Every health care provider—from pediatricians to geriatricians— has seen how homelessness affects health. The disordered lives of homeless patients disrupt appointment-keeping and medication adherence, even as they generate need for more treatment by driving health challenges like depression, high blood pressure, and hospitalizations. 

Some health systems have begun to address the link between homelessness and health. One Boston health system, for example, announced plans to subsidize housing for the patients for whom it is accountable, to give this population some measure of the shelter and stability necessary for good health. 

This is an example of a growing practice among health systems, which are beginning to address the foundational forces that shape health. Their reason for doing so is partly financial. For example, Medicaid, in some states, adjusts payments to hospitals based on whether a patient is homeless—homelessness is treated like any other complicating diagnosis, an additional cost of care. So health systems can lose money if they do not collect and appropriately bill for housing status. But there are also more charitable reasons for health systems’ new focus, including the possibility that collecting information like homeless status can drive new program development and position the health systems to help fix under- lying economic and social problems, toward the ultimate goal of improving patients’ health. 

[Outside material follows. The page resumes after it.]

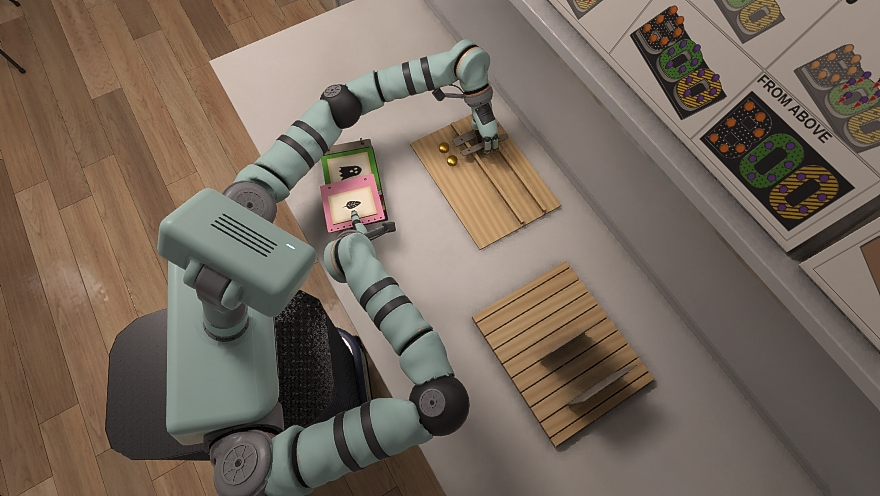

Perhaps, at core, health systems are addressing health at the level of root causes because they have to. As a society, we tend to forget that health is a public good supported by our collective investment in resources such as education, the environment, and, indeed, housing. Health systems can help us remember, by investing in these resources, to improve the health of patients. 

In many ways, health systems taking on this new role is welcome. Health systems are ubiquitous, touching all our lives. Their administrators are in a position to take the lead on creating new approaches to health. But should the onus for doing so lie solely on them? Should health systems own and run food pantries, or manage apartment buildings? Should they take on the provision of social services as part of patient care? And, in pursuit of these new services, should they risk taking resources from diagnosis and treatment, hitherto the centerpieces of medical care? It seems self-evident that attempting to do all of this could place an undue burden on health systems and allow the responsibility of promoting health to drift from where it should really lie—on all of us. Health is our collective responsibility. Health systems can nudge us toward a better understanding of what truly shapes health, but it is ultimately our responsibility to act on that knowledge and build a world that generates health.

This post is an excerpt from Pained: Uncomfortable Conversations about the Public’s Health, published with permission from the authors and publisher.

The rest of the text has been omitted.